Un altro aspetto da considerare è la certificazione medico sportiva: analizzare in maniera più approfondita le patologie del cardiopatico adulto sarebbe utile perché oggi tutto funziona secondo schemi prestabiliti che troppo spesso non tengono conto di variabili importanti e soggettive. Anche andare a vedere cosa succede negli altri Paesi ad esempio potrebbe essere utile.
La stessa attenzione andrebbe inoltre riposta nell’ambito assicurativo.
Oggi non c’è un ente di riferimento capace di accogliere a queste tematiche?

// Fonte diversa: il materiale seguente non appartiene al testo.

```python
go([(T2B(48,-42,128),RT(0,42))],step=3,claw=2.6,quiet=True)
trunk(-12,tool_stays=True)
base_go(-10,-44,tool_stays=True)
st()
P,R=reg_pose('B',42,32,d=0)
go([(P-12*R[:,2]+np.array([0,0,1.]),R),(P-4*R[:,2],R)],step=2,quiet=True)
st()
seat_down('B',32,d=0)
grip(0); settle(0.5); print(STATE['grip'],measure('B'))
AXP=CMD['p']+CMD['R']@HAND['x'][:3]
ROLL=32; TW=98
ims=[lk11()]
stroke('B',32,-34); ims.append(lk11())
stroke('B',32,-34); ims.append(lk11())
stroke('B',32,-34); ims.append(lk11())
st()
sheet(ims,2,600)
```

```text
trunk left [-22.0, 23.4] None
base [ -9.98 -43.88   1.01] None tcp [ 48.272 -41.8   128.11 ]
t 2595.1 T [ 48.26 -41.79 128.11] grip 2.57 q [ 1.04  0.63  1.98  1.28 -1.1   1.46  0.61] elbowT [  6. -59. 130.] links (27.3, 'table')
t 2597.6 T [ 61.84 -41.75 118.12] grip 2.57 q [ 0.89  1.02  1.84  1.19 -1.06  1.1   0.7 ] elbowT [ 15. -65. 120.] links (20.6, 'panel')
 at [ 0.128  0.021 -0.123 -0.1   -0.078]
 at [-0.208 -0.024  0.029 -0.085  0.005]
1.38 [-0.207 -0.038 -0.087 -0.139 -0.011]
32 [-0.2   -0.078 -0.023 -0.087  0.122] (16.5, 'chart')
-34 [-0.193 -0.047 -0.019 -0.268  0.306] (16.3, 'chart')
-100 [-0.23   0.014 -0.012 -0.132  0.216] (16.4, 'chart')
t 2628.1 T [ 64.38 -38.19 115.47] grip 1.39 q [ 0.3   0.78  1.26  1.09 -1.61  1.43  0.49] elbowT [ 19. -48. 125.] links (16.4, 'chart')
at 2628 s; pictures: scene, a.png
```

No purtroppo oggi non c’è nulla di simile. Tutto è lasciato alle singole capacità e conoscenze. Serve tanta pazienza e tanto tempo. La burocrazia è veramente pazzesca. A noi cardiopatici adulti, e ancor di più ai genitori degli adolescenti affetti da tali patologie, servirebbe davvero un organismo unico a cui fare riferimento. Un ente dove condividere le esperienze, un ente che conosce le nostre necessità, i nostri limiti ma anche le nostre potenzialità; una struttura di riferimento in grado di darci risposte adeguate alla nostra età e alla vostra vita quotidiana. Sapere che fuori dall’ospedale c’è un mondo strutturato e in grado di prendersi cura delle persone affette da cardiopatie al pari del personale medico, sono certo sarebbe motivo di serenità anche per tutte le mamme e i papà dei bambini oggi ricoverati. E’ proprio a loro che dobbiamo pensare, ai nostri futuri “bambini cresciuti”.